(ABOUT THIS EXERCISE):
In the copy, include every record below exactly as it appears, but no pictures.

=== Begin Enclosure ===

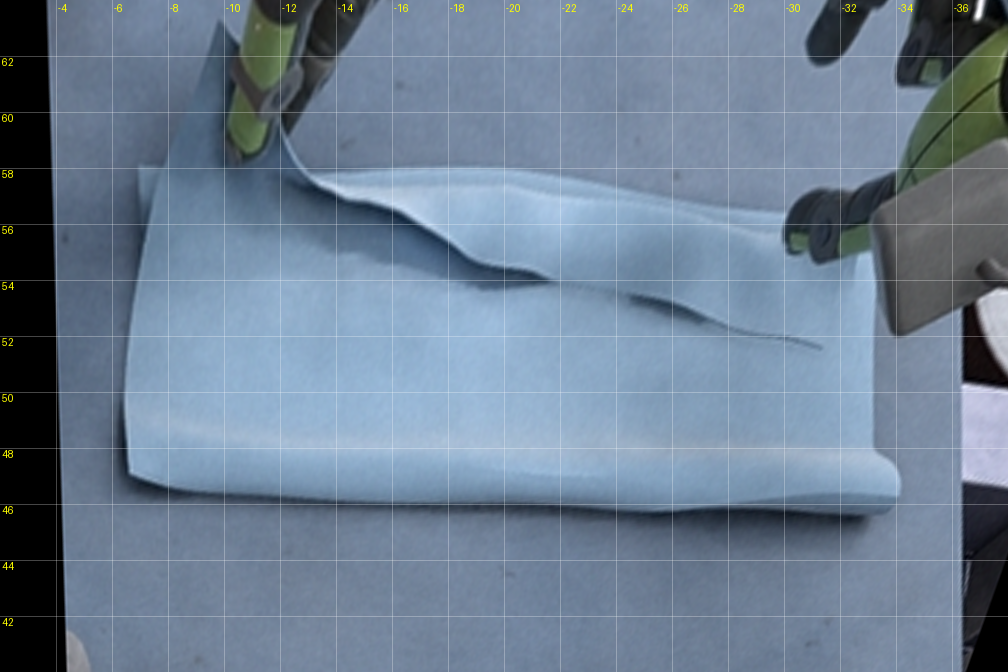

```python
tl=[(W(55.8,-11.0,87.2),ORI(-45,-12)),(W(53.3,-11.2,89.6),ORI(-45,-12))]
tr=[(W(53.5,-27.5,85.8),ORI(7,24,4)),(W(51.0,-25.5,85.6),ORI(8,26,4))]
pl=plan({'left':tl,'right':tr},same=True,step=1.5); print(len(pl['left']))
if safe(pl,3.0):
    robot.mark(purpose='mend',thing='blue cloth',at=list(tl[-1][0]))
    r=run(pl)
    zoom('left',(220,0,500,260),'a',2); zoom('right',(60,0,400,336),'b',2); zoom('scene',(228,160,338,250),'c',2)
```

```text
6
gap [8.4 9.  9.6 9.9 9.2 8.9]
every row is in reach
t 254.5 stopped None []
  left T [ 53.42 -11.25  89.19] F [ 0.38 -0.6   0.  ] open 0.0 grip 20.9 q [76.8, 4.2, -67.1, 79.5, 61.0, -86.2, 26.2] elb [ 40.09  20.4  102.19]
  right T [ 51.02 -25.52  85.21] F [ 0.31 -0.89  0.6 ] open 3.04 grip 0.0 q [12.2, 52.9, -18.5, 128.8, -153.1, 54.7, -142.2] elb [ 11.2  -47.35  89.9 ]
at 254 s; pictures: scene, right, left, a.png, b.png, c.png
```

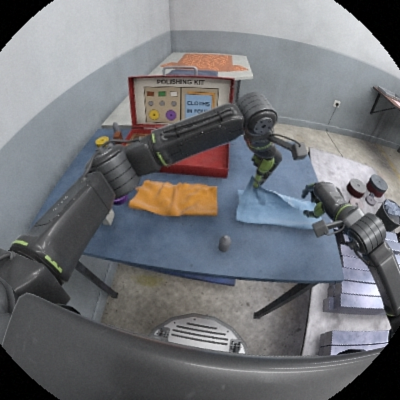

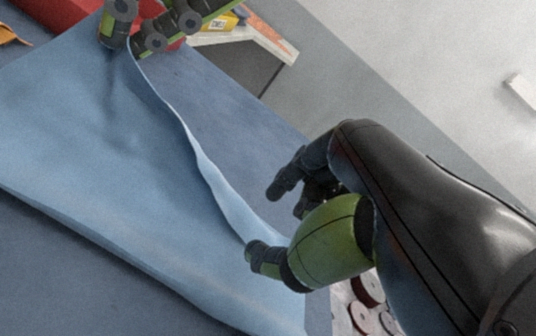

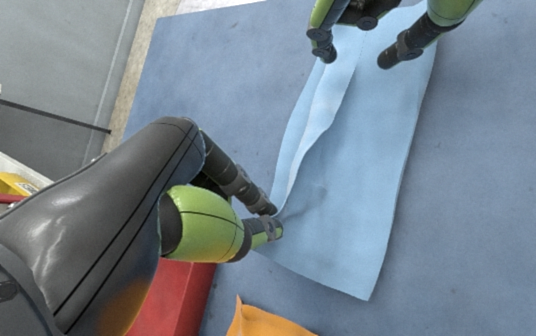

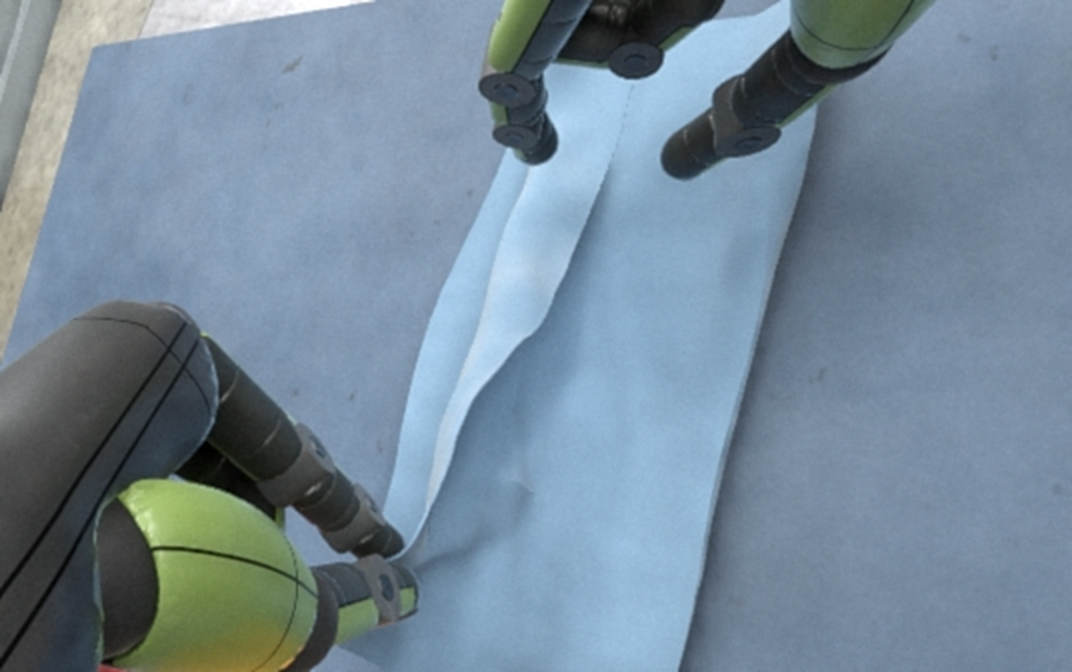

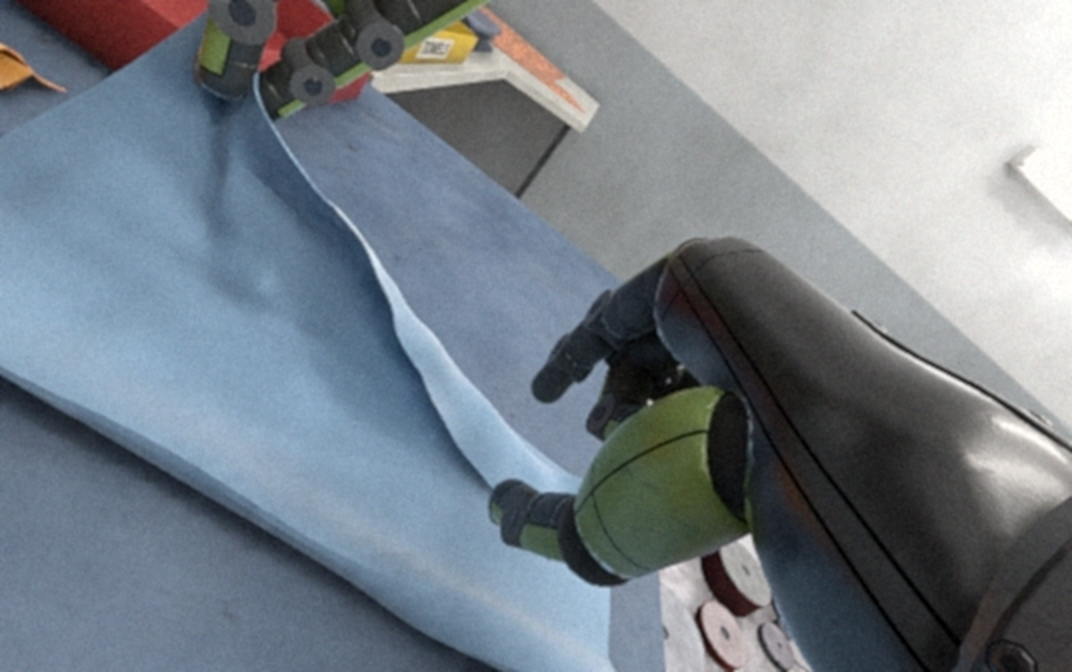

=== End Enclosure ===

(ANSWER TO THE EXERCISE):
```python
tl=[(W(55.8,-11.0,87.2),ORI(-45,-12)),(W(53.3,-11.2,89.6),ORI(-45,-12))]
tr=[(W(53.5,-27.5,85.8),ORI(7,24,4)),(W(51.0,-25.5,85.6),ORI(8,26,4))]
pl=plan({'left':tl,'right':tr},same=True,step=1.5); print(len(pl['left']))
if safe(pl,3.0):
    robot.mark(purpose='mend',thing='blue cloth',at=list(tl[-1][0]))
    r=run(pl)
    zoom('left',(220,0,500,260),'a',2); zoom('right',(60,0,400,336),'b',2); zoom('scene',(228,160,338,250),'c',2)
```

```text
6
gap [8.4 9.  9.6 9.9 9.2 8.9]
every row is in reach
t 254.5 stopped None []
  left T [ 53.42 -11.25  89.19] F [ 0.38 -0.6   0.  ] open 0.0 grip 20.9 q [76.8, 4.2, -67.1, 79.5, 61.0, -86.2, 26.2] elb [ 40.09  20.4  102.19]
  right T [ 51.02 -25.52  85.21] F [ 0.31 -0.89  0.6 ] open 3.04 grip 0.0 q [12.2, 52.9, -18.5, 128.8, -153.1, 54.7, -142.2] elb [ 11.2  -47.35  89.9 ]
at 254 s; pictures: scene, right, left, a.png, b.png, c.png
```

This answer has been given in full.